White teachers paid partly with state funds(1876) were G. W. Hurst, K. S. Landers, Joseph Swint, J. Whitaker, T. C. Halpin, J. L. Murray, J. W. Swann, M. W. Smith, W. N. Connelly, J. J. Caston. G. B. Avery, W. J. P. Coter, W. L. Massey, C. F. Henderson, J. F. Morgan, W. V. Thomaspn, W. H. Durton. Colored teachers were J. W. Brown, H. Cantroll, and J. W. Brown.

In 1895 Professor J. L. Gregg was principal of the Farmers Academy, at Napoleon.

In 1840 the Rev. James P. McGehee was sent to Randolph Mission. He was followed by Rev. Abel Pearce, 1841, Rev. John Hunter, 1842, Rev. J. Kuykendall, 1843, Rev. James M. Welles, 1844, Rev. Wiley White, 1845. "According to data in hand McGill's Church, located in Randolph County, near and on the west side of the Tallapoosa River, a little north of Hutton's Ford, now Louina, was organized by the Rev. John Hunter on a week day in the summer of 1837. The principal members who constituted that Society were the Hardys, Harrises, McGills, and Smith.

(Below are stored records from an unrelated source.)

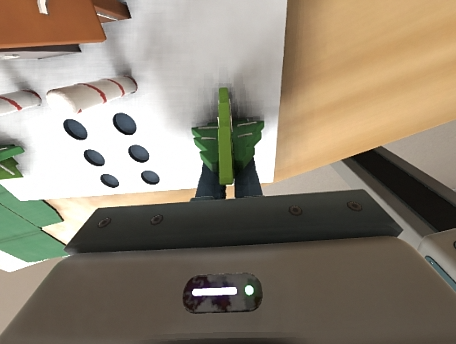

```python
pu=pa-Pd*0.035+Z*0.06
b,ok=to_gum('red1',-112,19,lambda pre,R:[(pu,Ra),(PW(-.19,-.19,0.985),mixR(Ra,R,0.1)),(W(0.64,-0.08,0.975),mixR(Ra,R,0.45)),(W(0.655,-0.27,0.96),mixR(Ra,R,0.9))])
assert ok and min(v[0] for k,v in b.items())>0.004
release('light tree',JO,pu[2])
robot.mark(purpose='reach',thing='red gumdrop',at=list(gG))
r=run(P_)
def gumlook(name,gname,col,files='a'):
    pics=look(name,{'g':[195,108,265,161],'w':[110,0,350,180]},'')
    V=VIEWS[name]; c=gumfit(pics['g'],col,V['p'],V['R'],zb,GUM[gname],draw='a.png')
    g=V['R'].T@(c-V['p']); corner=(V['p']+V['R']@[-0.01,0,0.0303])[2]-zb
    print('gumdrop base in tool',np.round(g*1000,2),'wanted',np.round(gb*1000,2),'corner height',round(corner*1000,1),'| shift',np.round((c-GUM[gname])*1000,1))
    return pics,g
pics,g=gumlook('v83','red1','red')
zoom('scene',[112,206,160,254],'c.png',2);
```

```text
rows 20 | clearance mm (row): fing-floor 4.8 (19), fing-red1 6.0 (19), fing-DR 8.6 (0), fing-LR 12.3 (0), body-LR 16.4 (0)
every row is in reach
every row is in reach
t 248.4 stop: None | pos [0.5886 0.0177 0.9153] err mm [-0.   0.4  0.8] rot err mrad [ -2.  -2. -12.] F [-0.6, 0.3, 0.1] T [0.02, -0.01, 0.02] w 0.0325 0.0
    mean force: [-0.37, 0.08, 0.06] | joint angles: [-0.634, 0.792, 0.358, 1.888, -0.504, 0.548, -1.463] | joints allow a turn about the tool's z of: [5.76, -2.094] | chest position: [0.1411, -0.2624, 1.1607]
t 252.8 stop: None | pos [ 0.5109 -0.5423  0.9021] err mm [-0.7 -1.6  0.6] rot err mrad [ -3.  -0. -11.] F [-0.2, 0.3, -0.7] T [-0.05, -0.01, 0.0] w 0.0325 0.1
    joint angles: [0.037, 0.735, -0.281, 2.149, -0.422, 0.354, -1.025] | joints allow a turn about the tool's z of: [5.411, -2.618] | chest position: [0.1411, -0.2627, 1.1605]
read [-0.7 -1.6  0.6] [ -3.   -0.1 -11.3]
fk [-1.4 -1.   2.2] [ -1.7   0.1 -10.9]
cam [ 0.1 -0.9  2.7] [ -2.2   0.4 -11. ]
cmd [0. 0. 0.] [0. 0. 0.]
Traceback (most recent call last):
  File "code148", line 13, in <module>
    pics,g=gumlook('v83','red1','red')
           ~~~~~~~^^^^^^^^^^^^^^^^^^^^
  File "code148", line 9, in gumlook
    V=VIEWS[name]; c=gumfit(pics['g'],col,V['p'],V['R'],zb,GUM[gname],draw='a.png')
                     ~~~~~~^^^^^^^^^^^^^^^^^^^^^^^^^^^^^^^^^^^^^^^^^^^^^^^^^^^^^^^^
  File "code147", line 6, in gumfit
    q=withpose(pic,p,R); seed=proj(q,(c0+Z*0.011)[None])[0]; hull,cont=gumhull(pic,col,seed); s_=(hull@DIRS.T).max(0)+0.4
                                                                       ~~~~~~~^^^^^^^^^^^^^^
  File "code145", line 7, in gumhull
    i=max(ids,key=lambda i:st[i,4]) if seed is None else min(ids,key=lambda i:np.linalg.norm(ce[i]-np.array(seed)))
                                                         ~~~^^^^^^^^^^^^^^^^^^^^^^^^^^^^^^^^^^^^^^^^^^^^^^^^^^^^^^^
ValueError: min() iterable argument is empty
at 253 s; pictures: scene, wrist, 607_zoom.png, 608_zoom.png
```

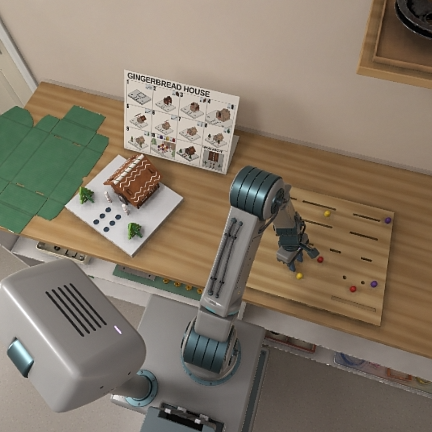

Spencer Smith, who had just settled where Daviston has recently sprung up was appointed class leader at McGill's Society upon its organization….Spencer Smith became a local preacher and died in 1883 at Rockford, Coosa County, at the age of 100 years….His son George R. W. Smith was received into the conference in 1840 and died while serving the Apalachoola, Florida church, in 1843." Anson West, "A History of Methodism in Alabama" page 369.

In the counties of Chambers and Randolph in 1836, desperate and unlawful measures were sometimes adopted to eject the missionary elements from the churches. In Randolph the chief leaders were James Boquomore and John Blackmon.

The Louina Eagle was started in 1855 by W. E. Gilbert and H. H. Barron with the later was editor. He retired in 1856 and J. Day Barron succeeded him.

The Randolph County News ..was published in Roanoke by Gibson and Burson, Publishers and Robert R. Burton, Editor. (1875)

The Roanoke Hearld was established in 1875 by Captain B. H. Kloser.

The Randolph Reformer was purchased by Mr. O. H. Stevenson in 1893….

Randolph was represented in the Senate(Alabama) from 1840 to 1845 by George Resce, an Independent from Chambers County.

Wyatt Heflin was a member of the House(Alabama)….In 1846, Jefferson Falkner of Randolph was elected Senator. (1850) John T. Heflin went to the Senate(Alabama) and his brother Robert Still Heflin to the House(Alabama). Both were Democratic, John T. a rabid secessionist and Robert S. a strong Union man.

In the State Convention of 1861 Randolph was represented by H. H. Gay, R. J. Wood, and George Forester.

The First Alabama Regiment of volunteers fro the Mexican War, was organized at Mobile, June, 1846 for twelve months.

William Reaves, son of Judge John Reaves, died of fever soon after reaching Texas. Travis Stalling died on the boat on route to Texas.